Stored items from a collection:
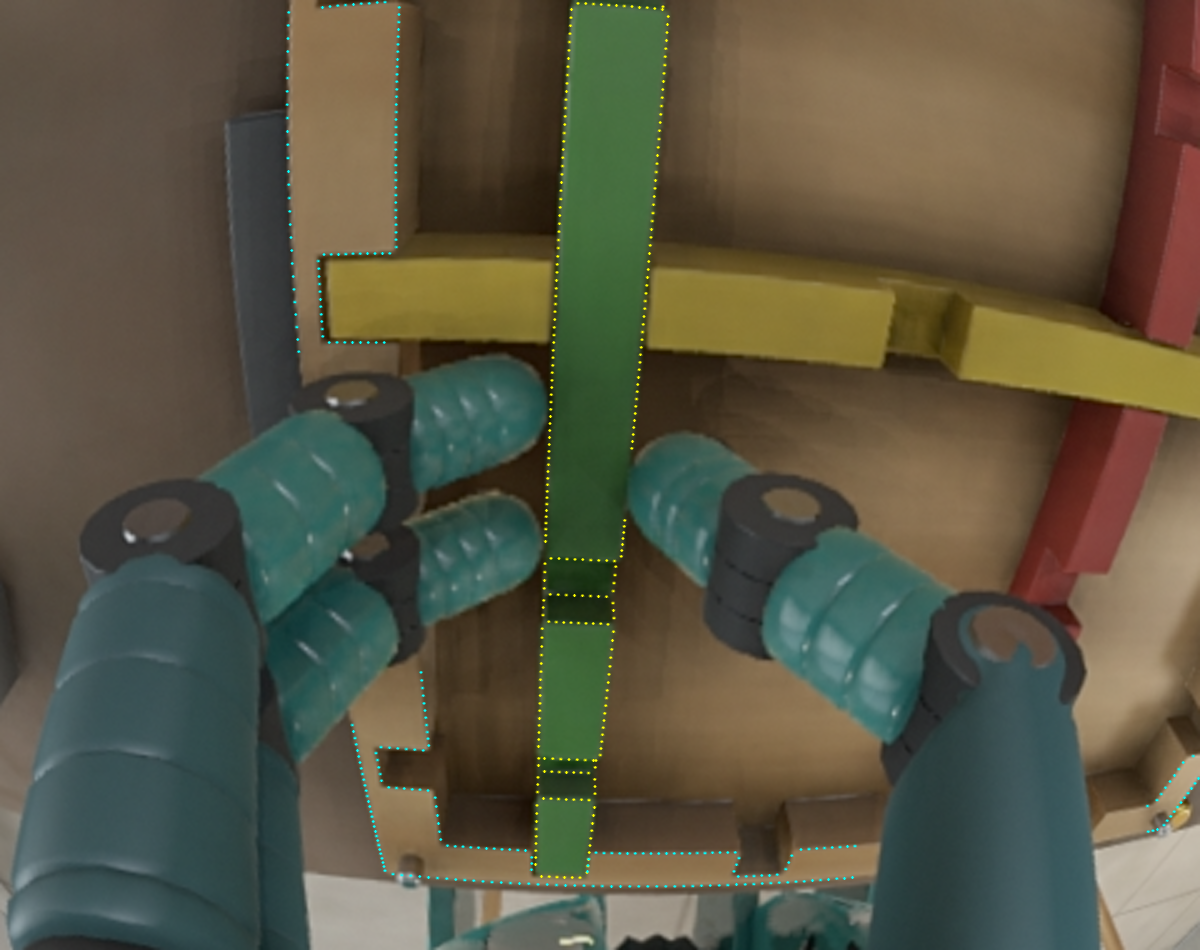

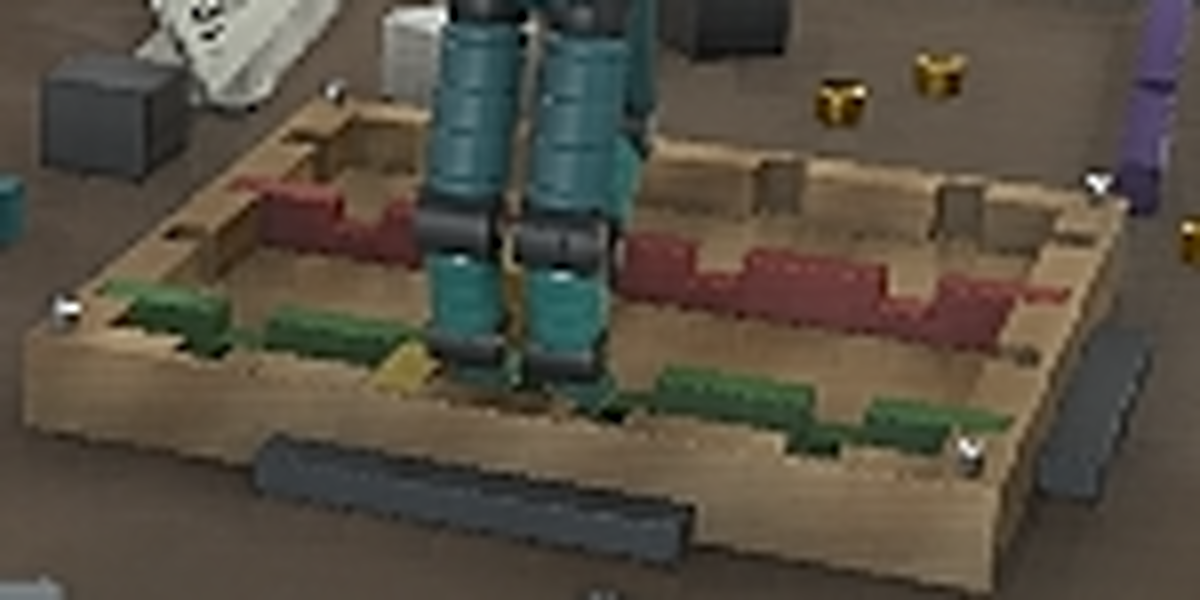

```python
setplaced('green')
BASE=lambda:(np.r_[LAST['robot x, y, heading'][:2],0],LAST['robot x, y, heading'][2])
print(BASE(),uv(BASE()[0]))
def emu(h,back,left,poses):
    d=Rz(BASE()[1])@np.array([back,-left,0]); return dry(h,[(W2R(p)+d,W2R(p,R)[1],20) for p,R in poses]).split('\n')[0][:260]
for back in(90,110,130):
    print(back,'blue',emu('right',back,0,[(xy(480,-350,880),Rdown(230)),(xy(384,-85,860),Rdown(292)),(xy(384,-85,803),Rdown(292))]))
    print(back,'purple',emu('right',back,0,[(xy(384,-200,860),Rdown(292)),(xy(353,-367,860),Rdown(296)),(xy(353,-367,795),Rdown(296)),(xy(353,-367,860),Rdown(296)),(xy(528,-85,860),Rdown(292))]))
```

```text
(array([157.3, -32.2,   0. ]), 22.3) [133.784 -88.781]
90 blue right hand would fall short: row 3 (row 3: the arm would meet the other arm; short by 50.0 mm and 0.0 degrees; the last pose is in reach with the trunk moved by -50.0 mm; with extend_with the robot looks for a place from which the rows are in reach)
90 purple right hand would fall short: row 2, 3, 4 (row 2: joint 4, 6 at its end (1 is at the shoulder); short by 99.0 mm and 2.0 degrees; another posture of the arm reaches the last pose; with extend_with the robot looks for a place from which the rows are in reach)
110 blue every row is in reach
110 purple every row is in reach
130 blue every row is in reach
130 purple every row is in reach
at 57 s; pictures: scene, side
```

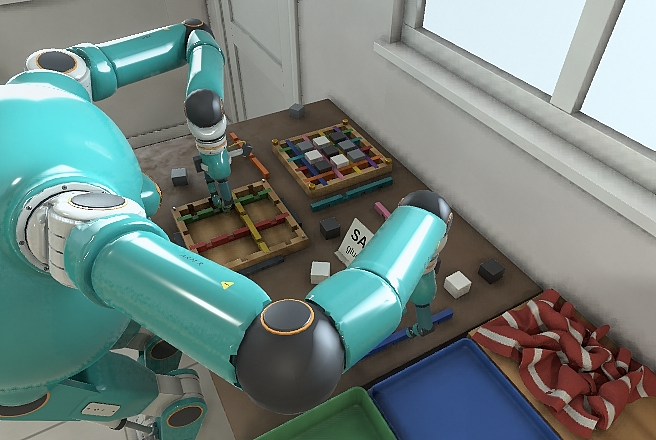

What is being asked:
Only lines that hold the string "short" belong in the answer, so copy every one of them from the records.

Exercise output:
90 blue right hand would fall short: row 3 (row 3: the arm would meet the other arm; short by 50.0 mm and 0.0 degrees; the last pose is in reach with the trunk moved by -50.0 mm; with extend_with the robot looks for a place from which the rows are in reach)
90 purple right hand would fall short: row 2, 3, 4 (row 2: joint 4, 6 at its end (1 is at the shoulder); short by 99.0 mm and 2.0 degrees; another posture of the arm reaches the last pose; with extend_with the robot looks for a place from which the rows are in reach)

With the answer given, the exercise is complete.